The Dow, S&P 500 and Nasdaq all surged more than 2.5% Monday afternoon following the news of the GM (GM, Fortune 500) bankruptcy.

Shares of Cisco Systems (CSCO, Fortune 500), which will be replacing GM in the Dow as of next week, were up 6.5%. And Ford Motor (F, Fortune 500), the only member of Detroit's Big Three that hasn't filed for bankruptcy this year, shot up 6%.

While GM's bankruptcy has been expected for some time, should investors really dismiss the company's Chapter 11 filing with such a cavalier attitude? After all, GM is going to close a dozen facilities as a result of the bankruptcy and also shut down a large chunk of its dealership network.

That's likely to lead to tens of thousands of job losses at the very least. And in case you haven't noticed, the unemployment rate is already at 8.9%, a 26-year high.

Still, some economists and market experts think that the impact of GM's bankruptcy is already factored into stocks and consumer's expectations about the economy.

James Glassman, senior economist with JPMorgan Chase, said that even if the GM bankruptcy leads to a large number of job losses, it would probably pale in comparison to the upheaval that took place in the labor markets from 2000 through 2003.

Nearly 3 million manufacturing jobs were lost in that period due to outsourcing, rising imports and other factors. But the economy did rebound after the 2001 recession, and the unemployment rate eventually fell to a low of 4.4% by 2006.

"For those who worry that GM's bankruptcy can be disruptive to the economy, I can't think of any thing worse than the millions of factory jobs lost earlier this decade," Glassman said. "But the broad economy got back to nearly full employment. GM's bankruptcy is traumatic but it doesn't have to get in the way of a real recovery."

In addition, there were numerous other reports Monday for investors to focus on that suggested that the global economy is, in fact, starting to improve.

Talkback: What impact will GM's bankruptcy have on the broader economy and markets? Leave your comments at the bottom of this story.

For one, the government reported Monday morning that personal income unexpectedly rose in April while personal spending fell by a smaller-than-forecast amount.

What's more, readings about the manufacturing sector in the U.S., as well as the United Kingdom and China, released Monday also came in better-than-expected.

"Everybody knew the GM bankruptcy was a done deal. It was just a formality at this point," said Bill Stone, chief investment strategist for PNC Wealth Management in Philadelphia.

"Putting GM into context, there is more support for the global recovery. GM is in the rearview mirror. People are looking forward and across the globe, maybe we've seen the worst of the global downturn," Stone added.

In fact, some argue that since the decline of the U.S. auto industry has been a story that has unfolded over the past few decades, GM's bankruptcy is neither surprising nor too much of a cause for concern.

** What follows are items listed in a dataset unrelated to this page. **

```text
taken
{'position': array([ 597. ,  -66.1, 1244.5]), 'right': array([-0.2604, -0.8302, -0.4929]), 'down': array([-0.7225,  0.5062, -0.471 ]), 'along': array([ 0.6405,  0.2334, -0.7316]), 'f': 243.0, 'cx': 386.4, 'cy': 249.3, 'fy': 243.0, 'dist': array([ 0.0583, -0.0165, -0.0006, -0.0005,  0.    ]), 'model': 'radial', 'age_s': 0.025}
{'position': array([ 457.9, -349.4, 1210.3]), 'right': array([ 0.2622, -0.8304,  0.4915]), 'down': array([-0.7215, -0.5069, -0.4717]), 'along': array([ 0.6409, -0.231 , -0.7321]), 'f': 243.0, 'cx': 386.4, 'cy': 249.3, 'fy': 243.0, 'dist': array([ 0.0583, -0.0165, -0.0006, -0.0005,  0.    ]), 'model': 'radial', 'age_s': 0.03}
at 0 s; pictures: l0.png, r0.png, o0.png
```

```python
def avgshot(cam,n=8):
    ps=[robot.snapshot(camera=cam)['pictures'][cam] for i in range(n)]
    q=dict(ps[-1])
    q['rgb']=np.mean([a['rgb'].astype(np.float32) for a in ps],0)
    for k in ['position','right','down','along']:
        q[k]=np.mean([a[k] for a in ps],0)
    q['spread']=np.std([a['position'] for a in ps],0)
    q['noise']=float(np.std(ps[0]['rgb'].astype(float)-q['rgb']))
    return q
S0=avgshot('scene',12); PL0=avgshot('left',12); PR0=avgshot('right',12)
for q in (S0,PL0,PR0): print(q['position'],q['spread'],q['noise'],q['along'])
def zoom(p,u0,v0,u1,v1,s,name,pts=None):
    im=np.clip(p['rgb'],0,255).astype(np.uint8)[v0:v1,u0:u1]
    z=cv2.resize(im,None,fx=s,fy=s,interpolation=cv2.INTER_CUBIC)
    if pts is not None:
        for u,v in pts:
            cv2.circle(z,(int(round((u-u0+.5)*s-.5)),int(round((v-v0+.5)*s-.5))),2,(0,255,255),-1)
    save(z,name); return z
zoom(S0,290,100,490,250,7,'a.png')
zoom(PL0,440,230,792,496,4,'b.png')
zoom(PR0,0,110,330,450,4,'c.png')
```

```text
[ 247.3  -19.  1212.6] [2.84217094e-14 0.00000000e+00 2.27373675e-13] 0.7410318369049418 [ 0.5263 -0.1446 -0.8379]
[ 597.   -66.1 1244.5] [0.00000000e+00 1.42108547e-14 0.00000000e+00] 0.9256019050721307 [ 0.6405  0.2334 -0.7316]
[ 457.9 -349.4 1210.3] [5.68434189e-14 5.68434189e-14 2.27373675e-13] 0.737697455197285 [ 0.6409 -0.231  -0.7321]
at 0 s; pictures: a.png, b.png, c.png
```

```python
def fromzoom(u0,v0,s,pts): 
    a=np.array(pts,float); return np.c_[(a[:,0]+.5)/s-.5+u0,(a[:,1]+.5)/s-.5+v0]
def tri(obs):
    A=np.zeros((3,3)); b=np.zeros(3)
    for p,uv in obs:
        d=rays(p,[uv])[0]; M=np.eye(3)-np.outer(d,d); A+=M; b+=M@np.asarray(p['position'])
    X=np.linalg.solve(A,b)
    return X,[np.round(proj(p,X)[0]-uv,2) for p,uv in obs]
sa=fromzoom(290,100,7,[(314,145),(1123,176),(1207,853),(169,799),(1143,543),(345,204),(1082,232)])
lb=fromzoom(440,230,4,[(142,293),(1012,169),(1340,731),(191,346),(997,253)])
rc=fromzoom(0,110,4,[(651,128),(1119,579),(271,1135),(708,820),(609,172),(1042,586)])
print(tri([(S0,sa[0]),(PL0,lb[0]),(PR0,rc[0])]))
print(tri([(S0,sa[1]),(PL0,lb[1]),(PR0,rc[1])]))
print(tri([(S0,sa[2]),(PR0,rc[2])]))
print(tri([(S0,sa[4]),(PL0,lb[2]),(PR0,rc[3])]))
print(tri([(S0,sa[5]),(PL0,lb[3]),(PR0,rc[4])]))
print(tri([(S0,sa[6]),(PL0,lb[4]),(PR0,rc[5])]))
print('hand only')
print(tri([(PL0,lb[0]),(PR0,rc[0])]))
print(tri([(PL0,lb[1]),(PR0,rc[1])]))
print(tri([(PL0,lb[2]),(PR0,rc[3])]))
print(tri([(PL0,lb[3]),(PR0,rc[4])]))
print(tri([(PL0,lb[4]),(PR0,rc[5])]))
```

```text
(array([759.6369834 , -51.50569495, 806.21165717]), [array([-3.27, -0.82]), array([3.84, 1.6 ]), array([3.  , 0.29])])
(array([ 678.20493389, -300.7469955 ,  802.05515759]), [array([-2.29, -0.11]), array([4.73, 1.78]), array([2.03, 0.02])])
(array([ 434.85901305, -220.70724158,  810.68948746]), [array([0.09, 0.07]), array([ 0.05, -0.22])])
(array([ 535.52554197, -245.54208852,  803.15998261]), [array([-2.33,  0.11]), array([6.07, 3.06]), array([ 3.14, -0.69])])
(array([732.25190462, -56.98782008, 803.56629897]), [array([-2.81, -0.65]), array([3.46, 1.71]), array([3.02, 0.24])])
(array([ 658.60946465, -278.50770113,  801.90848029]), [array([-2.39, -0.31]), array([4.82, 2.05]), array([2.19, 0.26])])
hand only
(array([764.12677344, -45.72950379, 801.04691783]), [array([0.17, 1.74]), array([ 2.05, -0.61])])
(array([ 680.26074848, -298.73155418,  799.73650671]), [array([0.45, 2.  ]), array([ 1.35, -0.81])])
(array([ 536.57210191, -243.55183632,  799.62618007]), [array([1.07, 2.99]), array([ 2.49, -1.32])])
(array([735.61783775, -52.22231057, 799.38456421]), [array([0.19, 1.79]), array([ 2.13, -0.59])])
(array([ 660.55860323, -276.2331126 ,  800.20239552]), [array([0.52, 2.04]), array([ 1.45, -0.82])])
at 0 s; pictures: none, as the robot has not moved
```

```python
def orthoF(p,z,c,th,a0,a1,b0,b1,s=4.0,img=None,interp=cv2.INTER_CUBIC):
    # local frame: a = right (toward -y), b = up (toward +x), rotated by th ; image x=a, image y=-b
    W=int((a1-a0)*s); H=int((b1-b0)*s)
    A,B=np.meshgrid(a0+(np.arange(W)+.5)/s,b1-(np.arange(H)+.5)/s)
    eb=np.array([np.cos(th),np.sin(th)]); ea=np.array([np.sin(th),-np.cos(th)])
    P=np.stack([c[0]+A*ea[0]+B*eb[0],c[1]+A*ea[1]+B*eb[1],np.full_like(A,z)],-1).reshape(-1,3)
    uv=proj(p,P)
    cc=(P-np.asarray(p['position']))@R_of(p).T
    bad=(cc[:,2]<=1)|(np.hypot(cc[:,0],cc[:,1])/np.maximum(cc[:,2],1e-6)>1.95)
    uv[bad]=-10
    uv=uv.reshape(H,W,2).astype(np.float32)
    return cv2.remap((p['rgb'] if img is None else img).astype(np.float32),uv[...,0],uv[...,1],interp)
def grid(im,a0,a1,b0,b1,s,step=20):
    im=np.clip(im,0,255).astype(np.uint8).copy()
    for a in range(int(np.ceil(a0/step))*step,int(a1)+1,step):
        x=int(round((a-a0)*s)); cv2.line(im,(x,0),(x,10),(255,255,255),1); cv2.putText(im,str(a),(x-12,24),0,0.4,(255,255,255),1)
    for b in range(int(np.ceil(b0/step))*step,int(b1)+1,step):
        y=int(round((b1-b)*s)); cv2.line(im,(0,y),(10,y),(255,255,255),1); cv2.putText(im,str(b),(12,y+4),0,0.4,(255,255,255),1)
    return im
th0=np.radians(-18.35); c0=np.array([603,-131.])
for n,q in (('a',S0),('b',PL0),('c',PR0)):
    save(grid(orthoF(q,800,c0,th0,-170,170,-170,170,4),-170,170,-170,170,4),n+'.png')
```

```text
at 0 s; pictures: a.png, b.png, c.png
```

That may seem hard to believe for some, especially those living in the Midwest, where the ripple effects from the bankruptcy of both GM and Chrysler before it will be felt the most.

But John Canally, economist for LPL Financial, an independent broker-dealer based in Boston, pointed out that output from the auto industry is currently less than 2% of the nation's gross domestic product, the broadest measure of economic activity.

By way of comparison, he said that the auto sector's output has averaged 3.5% of GDP since 1970 and was, at one point during that period, as high as 5%.

"GM's bankruptcy, or Chrysler's for that matter, is not enough to detour the economy's road to recovery. The auto sector is just not a big enough contributor to the economy anymore," he said.

That's one reason why the people running the Dow Jones industrial average probably decided against adding Ford to replace GM.

And as strange as it may sound, some economists are viewing GM's bankruptcy as a good thing. Sure, Chapter 11 is further proof of the company's inability to keep costs under control and react to changing consumer tastes. But it could have been worse. It's not a Chapter 7 liquidation.

"This is better than the alternative of outright failure. This is failure with a clause," said Diane Swonk, chief economist with Mesirow Financial, a diversified financial services firm based in Chicago.

If the bankruptcy is done right, some argue, GM could emerge as a leaner, more efficient company that will eventually help boost economic growth again.

"I see more silver linings than dark clouds. Car sales are depressed and the crisis finally forced GM and the union to focus faster on shedding debt and cutting costs," said Glassman.

Swonk added that an orderly bankruptcy for GM should ensure that there are no massive disruptions to suppliers and other manufacturing companies that depend heavily on GM a Detroit's Big Three.

"What you didn't want was for the entire manufacturing sector with ties to autos to be at risk. This opens the door to keep some suppliers intact and opens the door for a new, more profitable GM down the road." she said. "There is still some hope for GM and the rest of Detroit."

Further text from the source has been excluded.